Гудериан остановился — пока он диктовал, все перипетии славного танкового рывка прошли перед его глазами. Они сделали это!
— Поставьте мою подпись и немедленно отдайте в типографию. Приказ прочитать вечером на построении. И будем готовить наши танки к новому походу! И к новой славе!
— Мой фюрер! Получена экстренная радиограмма от генерала фон Бока! — в голосе Шмундта звучало безмерное ликование. Таким возбужденным, прямо трясущимся от ликования Андрей еще не видел своего главного военного адъютанта. — Командующий английской армией генерал Горт вступил в переговоры о капитуляции. Британцы полностью прекратили сопротивление и начали сдаваться в плен.
— Это победа, Шмундт. Это наша победа!
Андрей чуть не запрыгал от охватившего его чувства эйфории — так стало легко и радостно на душе. Хотелось петь и плясать. И выпить! А потому он открыл шкафчик, вытащил оттуда выпрошенную им ранее пузатую бутылку ликера — там хорошо булькнуло, на кофе с собеседниками едва ушла четверть драгоценной влаги.
Уверенным, отработанным в общаге умением, с чисто русским размахом, уже капитально испорченным немецкой скаредностью, бухнул пахучую жидкость в рюмки. Рука не подвела — ровно на две трети, а рюмочки махонькие, грамм на тридцать, не больше.
— Прозит, — только и сказал Андрей и хотел выцедить рюмку. Но внутренняя сущность, та, что не от Гитлера, а от славных казаков Родионовых, громко возмутилась и заставила глотку с рукой провести требуемую операцию — ликер был выпит мгновенно, одним «хлопком».
— Прозит, мой фюрер! — полковник с изумлением посмотрел на «расправу» совсем не в немецком стиле и, недолго думая, выпил чуть ли не залпом, поддержав свое начальство.

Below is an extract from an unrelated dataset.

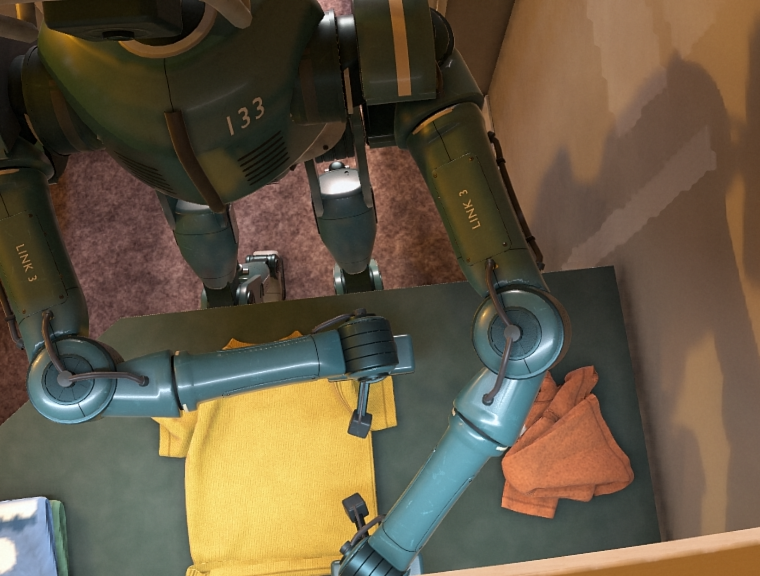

«Между первой и второй перерывчик небольшой», — Андрей так же лихо набулькал две рюмочки, но уже до половины, и, повинуясь странной внутренней просьбе, убрал бутылку в шкафчик.
Эту заключительную порцию главнокомандующий и его верный адъютант выцедили медленно. Сквозь зубы. Зато внутри потеплело, и Андрей решил устроить всем в ставке маленькую радость.

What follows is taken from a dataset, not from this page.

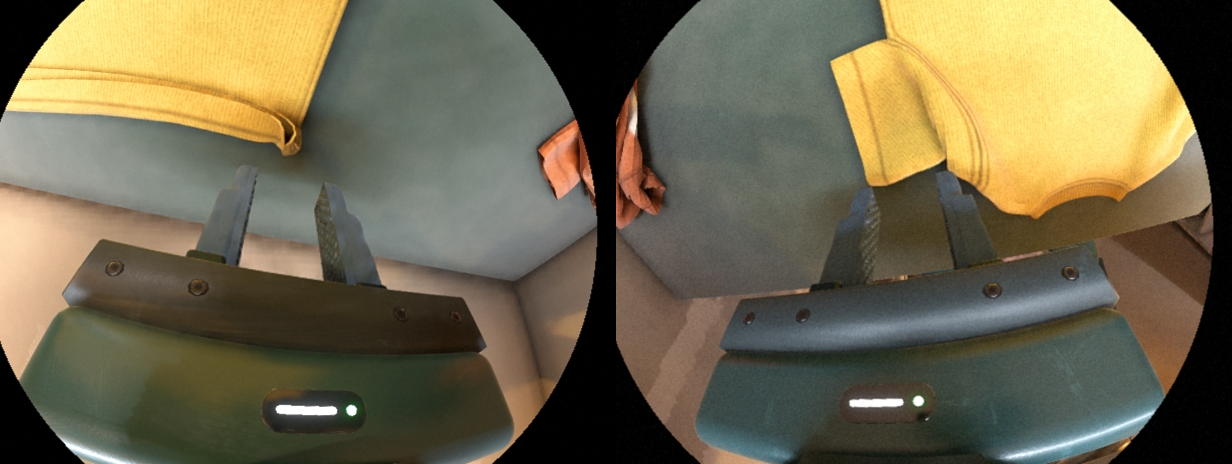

— Всем в ставке выдать шнапс, — слова кое-как вылезли из горла, в голове приятно шумело. Расслабуха полная! Пусть и другие ее ощущают в полной мере — ведь так хорошо напиться и стряхнуть с себя стресс.
— По две рюмки, — неожиданно для себя Андрей внес поправку, придя к мысли, что штабные и так свое урвут, и потому нечего их баловать.
— Есть, мой фюрер! — Шмундт с удивлением посмотрел на него, потом на шкафчик с бутылкой, и его губы расплылись в понимающей улыбке. А Родионов присел на диван, в голове роились наполеоновские планы.
«Так, это дело надо хорошо отметить. Ох и напьюсь же сегодня, как померанский гренадер. Сейчас накачу стопочку ликера, а потом две рюмки шнапса — мне ведь тоже полагается по данному приказу. И потребую принести сосиску, настоящую, баварскую. Нет, гулять так гулять — две сосиски, а то эта морковка в глотку уже не лезет. Что я, заяц, что ли?! А вечером еще ликера выпью и две чашечки кофе! Ну и окривел ты, ваше величество! Эх, царицы Марфы Васильевны нет, под бочок бы ее!»
— Они сдаются, господин гауптман, сдаются!
Голос денщика Эриха Бема отдавал чуть ли не детским восторгом, и фон Люк не мог не улыбнуться.